2-Ethyl-4-((4-(hydroxymethyl)benzyl)(methyl)amino)-5,5-dimethyl-2-(pyridin-4-yl)-2,5-dihydro-1H-imidazol-1-oxyl (34)

NaBH₄ (54 mg, 1.4 mmol) was added portionwise to a cooled (0 °C) solution of aldehyde 32 (511 mg, 1.4 mmol) in EtOH (20 mL). The reaction mixture was stirred until the reaction was complete (TLC, Silufol UV-254, eluent AcOEt). The solvent was removed in vacuum, the residue was separated using column chromatography on silica gel using AcOEt as an eluent. Yield 308 mg (60%), yellow crystals, compound 34 was isolated as a crystal solvate 2 (34) × 3 H₂O (ether), m.p. 147–148 °C. Elemental analysis, found: C, 66.31; H, 7.12; N, 14.55; calcd. for C₆₃H₈₅N₁₂O₈: C, 66.47; H, 7.53; N, 14.76%. IR (KBr) ν_max (cm⁻¹): 3178 (O-H), 1595 (C=N). λ_max (EtOH)/nm: 220 (logε 4.30). ¹H NMR (400 MHz; CD₃OD–CDCl₃, reduced with Zn/CF₃COOH in CD₃OD, 65 °C, δ): 1.03 (3H, t, J 7.2, CH₃ Et₂), 1.29 (3H, br s, CH₃), 1.79 (2H, q, J 7.2, CH₂), 1.90 (3H, s, CH₃), 3.20 (3H, br s, NCH₃), 4.65 (2H, s CH₂OH), 4.97 (2H, br s, N–CH₂), 7.26 (2H, m, Ar), 7.46 (2H, m, Ar), 7.94 (2H, d, J 6.5, Py), 8.73 (2H, d, J 6.5, Py)
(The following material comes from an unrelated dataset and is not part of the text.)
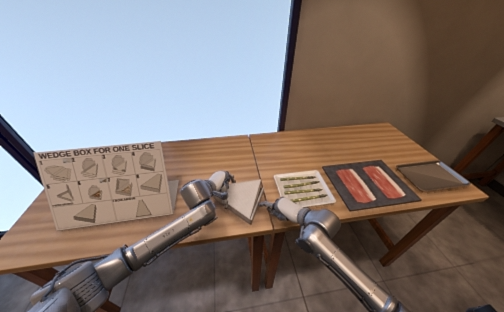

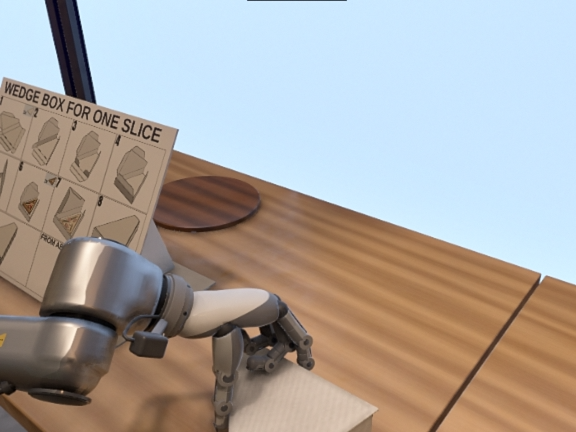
4-((4-(((2,5-Dioxopyrrolidin-1-yl)oxy)carbonyl)benzyl)(methyl)amino)-2-ethyl-5,5-dimethyl-2-(pyridin-4-yl)-2,5-dihydro-1H-imidazol-1-oxyl (35)

Pyridine (240 μL, 3 mmol) was added to a cooled (0 °C) suspension of acid 33 (228 mg, 0.6 mmol) in 10 mL of dry CHCl₃ followed by addition of SOCl₂ (90 μL, 1.2 mmol). The reaction mixture was vigorously stirred for 3 h, then N-hydroxysuccinimide (138 mg, 1.2 mmol) was added and the mixture was allowed to stand for 24 h. The solvents were then removed in vacuum, residue was separated using column chromatography on silica gel using CHCl₃–EtOH mixture (100:2) as an eluent to give 35, yield 123 mg (40%), yellow crystals, compound 35 was isolated as a hydrochloride (hexane), m.p. 58 °C (dec.). Elemental analysis, found: C, 58.42; H, 5.47; N, 13.25; Cl, 6.56; calcd for C₂₅H₂₉ClN₅O₅: C, 58.31; H, 5.68; N, 13.60; Cl, 6.88%. IR (KBr) ν_max (cm⁻¹): 2976 (C-H), 1770 (O=C-N-C=O), 1741 (C=O), 1593 (C=N). λ_max (EtOH)/nm: 239 (logε 4.25)

4.3. EPR Experiments

EPR experiments were performed on X-band EPR (9.8 GHz) spectrometer Bruker ER-200D. Titrations of the radicals (~0.2 mM) were performed in a buffer mixture of acetate-phosphate-borate (0.5 mM of each) in a pH range of 2–10 starting from the acidic value. Small aliquots of NaOH solution were used for titration to a higher pH. The observed hfi constants were measured as a distance between low field and central lines of nitroxide triplet spectra.

Single proton exchange:

$$R·+H^{+}\rightleftarrows R·H^{+}; p{K}_a$$

was fitted with single pK_a titration curve function:

$$a_{N }\left(pH\right)=\frac{a_N\left(R·\right)+a_N\left(R·H^{+}\right)\times {10}^{p{K}_a-pH}}{1+{10}^{p{K}_a-pH}}$$

Double proton exchange implies the serial protonation,

$$R·+H^{+}\rightleftarrows R·H^{+}; p{K}_{a1}$$

$$R·H^{+}+H^{+}\rightleftarrows R·H_2^{2+}; p{K}_{a2}$$

which results in the double pK_a titration curve function:

$$a_{N }\left(pH\right)=\frac{a_N\left(R·\right)+a_N\left(R·H^{+}\right)\times {10}^{p{K}_{a1}-pH}+a_N\left(R·H_2{}^{2+}\right)\times {10}^{p{K}_{a1}-pH}\times {10}^{p{K}_{a2}-pH}}{1+{10}^{p{K}_{a1}-pH}+{10}^{p{K}_{a1}-pH}\times {10}^{p{K}_{a2}-pH}}$$

EPR settings. Microwave power, 5 mW; modulation amplitude, 0.08–0.12 mT.

SD for pK_a, 0.05; for hfc, 0.005 mT.